From The Editor | December 17, 2015

Cool Tool: The Drinking Water Treatability Database


By Kevin Westerling,

Name a contaminant, any contaminant, and chances are that the U.S. EPA’s new reference tool has you covered — or at least soon will. The recently revamped Drinking Water Treatability Database (TDB) is set to include more than 200 contaminants, both regulated and unregulated, with detailed information on what they are, where they come from, and how to get rid of them.

Currently the database covers 66 contaminants, but its breadth is nonetheless impressive. The site compiles information from thousands of sources, providing general overviews, properties, and fate-and-transport characteristics for each pollutant.

Perhaps most pertinent and useful to operators and engineers is the information on efficacy of treatment — i.e., which processes can handle which contaminants.  It allows compare-and-contrast decision-making that was never so easily accessed. There are two main sections, or ways to navigate the site:

Find a Contaminant

In this section you can find your (un)desired contaminant by name, browse alphabetically, or segment by classification (chemical, microbial, or radiological). Note that there are also “Quick Links” for further research — regulatory requirements, health impacts, analytical methods (historical monitoring data), and a link to EPA’s Integrated Risk Information System (IRIS).

The “Treatment Processes” tab reveals the methods suitable for remediating the contaminant in question.
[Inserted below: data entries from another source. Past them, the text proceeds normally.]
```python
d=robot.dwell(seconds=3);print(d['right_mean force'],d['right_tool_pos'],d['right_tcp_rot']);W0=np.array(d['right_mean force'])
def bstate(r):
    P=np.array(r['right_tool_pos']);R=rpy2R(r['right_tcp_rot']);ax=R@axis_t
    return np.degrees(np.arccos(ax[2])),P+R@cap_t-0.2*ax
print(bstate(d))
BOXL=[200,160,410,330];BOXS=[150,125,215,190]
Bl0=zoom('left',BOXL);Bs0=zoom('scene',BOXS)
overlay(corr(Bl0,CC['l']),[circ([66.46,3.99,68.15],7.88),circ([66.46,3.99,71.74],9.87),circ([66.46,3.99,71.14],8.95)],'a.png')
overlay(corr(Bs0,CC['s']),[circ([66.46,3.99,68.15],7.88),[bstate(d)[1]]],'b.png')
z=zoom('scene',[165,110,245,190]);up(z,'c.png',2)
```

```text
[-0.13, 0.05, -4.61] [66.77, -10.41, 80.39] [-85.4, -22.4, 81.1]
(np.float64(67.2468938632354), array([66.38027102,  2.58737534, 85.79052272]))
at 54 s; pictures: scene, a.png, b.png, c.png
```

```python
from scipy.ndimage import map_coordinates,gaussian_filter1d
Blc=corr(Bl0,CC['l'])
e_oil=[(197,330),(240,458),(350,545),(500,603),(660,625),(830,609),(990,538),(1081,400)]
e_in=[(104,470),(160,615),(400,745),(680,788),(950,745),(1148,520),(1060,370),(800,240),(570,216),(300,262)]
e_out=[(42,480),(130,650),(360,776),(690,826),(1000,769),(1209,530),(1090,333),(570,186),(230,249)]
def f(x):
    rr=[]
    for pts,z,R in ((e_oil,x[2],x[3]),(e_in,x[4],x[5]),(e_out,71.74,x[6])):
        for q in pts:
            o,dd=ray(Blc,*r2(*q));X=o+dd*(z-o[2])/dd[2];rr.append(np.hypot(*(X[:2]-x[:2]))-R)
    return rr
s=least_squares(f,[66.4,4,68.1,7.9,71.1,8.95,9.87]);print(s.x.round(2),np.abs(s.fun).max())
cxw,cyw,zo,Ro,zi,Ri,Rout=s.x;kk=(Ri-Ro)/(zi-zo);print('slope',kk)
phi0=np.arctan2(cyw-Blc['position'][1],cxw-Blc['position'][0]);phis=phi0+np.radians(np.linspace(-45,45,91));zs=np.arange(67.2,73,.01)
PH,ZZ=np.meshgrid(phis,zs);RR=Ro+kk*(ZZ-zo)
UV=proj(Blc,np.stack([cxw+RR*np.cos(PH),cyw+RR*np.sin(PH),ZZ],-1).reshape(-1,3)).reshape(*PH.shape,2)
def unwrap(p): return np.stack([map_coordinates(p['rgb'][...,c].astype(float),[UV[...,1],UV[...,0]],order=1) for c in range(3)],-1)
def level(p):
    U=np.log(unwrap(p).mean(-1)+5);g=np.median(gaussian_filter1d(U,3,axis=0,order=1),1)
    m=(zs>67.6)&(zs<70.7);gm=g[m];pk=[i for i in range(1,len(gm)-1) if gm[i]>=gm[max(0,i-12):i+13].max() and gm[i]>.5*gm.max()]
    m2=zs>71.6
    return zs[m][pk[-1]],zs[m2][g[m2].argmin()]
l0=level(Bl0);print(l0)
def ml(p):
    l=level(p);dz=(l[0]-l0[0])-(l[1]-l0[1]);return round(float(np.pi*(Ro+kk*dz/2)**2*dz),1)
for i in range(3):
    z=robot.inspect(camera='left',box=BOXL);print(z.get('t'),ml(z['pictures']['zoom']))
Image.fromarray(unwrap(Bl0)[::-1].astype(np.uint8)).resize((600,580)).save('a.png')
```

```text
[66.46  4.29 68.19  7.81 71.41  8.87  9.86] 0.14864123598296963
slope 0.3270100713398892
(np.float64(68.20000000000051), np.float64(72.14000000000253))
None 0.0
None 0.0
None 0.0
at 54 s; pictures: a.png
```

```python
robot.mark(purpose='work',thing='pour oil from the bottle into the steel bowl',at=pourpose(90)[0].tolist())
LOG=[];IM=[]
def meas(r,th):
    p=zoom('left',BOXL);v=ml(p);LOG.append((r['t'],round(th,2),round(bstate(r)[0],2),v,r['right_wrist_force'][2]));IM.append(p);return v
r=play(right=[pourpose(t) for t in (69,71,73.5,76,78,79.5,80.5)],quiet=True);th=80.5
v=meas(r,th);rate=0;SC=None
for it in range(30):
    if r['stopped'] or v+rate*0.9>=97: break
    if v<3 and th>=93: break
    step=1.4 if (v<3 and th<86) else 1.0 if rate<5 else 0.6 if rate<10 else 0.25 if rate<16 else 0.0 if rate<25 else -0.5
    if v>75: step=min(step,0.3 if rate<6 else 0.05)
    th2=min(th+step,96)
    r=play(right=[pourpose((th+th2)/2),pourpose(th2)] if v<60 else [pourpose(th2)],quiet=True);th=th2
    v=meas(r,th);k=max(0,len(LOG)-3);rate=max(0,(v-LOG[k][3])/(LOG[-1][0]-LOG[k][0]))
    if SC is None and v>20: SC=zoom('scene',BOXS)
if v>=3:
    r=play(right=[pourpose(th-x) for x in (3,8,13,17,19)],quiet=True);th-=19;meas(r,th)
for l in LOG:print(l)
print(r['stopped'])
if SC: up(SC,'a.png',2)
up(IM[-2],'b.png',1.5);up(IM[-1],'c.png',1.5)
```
These are processes that are “most commonly employed and those less commonly employed but known to be effective,” according to the EPA.

Find a Treatment Process

To discover the range of contaminants that each process can treat, it may be more useful to search by technology. Twenty-eight processes are currently covered (shown below), but the section will be expanded with time. Here, valuable process parameters such as dosing, loading rates, and contact times, as well as water-quality parameters such as temperature, pH, and turbidity can be explored.

There is much more to the TDB, and much more yet to come. I urge you to browse for yourself. This high-level overview was simply designed to raise awareness of a “cool tool” that the EPA has developed, as well as a nod to the agency for doing so. Often criticized for making the life of water treatment professionals more difficult, the EPA just made the research of drinking water contaminants and treatment processes a whole lot easier.